Preventing Fraud In The NHS
Counter Fraud Services (CFS) was established within NHS National Services Scotland (NHS NSS) in June 2000 to combat fraud by Family Health Service contractors and patients against NHSScotland.
The investigative team was selected from a variety of backgrounds and with the expertise to pursue contractors who are suspected of claiming fees for treatment or services which may be fraudulent or in violation of the regulations. The team is now fully operational with all investigators being accredited NHS counter fraud specialists.
The patient team implemented new legislation on patient Penalty Charge Regulations and undertakes a national programme of patient checking to deter, detect and where appropriate recover charges from patients who have fraudulently or mistakenly claimed exemption from NHS charges.
Claims for help in meeting NHS Health costs and exemptions from payments total more than £370 Million a year.
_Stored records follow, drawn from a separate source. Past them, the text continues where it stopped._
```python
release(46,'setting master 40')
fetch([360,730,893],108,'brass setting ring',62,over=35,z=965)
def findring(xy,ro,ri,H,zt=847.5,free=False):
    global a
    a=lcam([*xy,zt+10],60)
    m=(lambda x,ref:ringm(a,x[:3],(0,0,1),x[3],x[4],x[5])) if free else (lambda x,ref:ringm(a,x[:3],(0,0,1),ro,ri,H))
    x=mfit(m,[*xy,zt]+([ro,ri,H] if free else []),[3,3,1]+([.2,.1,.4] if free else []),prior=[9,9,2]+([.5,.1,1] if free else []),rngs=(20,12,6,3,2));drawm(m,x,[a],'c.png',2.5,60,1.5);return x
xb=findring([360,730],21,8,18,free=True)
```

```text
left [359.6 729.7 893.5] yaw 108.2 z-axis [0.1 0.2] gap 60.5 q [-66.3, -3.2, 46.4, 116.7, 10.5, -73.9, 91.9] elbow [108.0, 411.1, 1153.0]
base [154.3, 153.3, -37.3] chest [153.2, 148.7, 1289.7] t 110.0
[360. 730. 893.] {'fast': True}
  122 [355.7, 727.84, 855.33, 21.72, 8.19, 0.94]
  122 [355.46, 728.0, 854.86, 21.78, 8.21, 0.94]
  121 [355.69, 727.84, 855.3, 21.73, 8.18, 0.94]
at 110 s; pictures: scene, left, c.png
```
But between 3-8% of all claims could be fraudulent or mistakenly claimed. And every £10 Million that people who "can pay but won't pay" take out of the system, means the equivalent of:
- 20,000 FEWER Cataract operations, or
- 9,800 FEWER in-patients treated in hospital, or
- 3,800 FEWER hip operations, or
- 2,500 FEWER heart by-passes, or
- 400 FEWER nurses
Counter Fraud Services, part of the Practitioner Services Division of NHS NSS, was formed in April 2000 to detect and deter patient and primary care contractor fraud. CFS was sending out exemption verification letters to randomly selected patients who had claimed free prescriptions, dental or optical care asking them to prove that they were eligible.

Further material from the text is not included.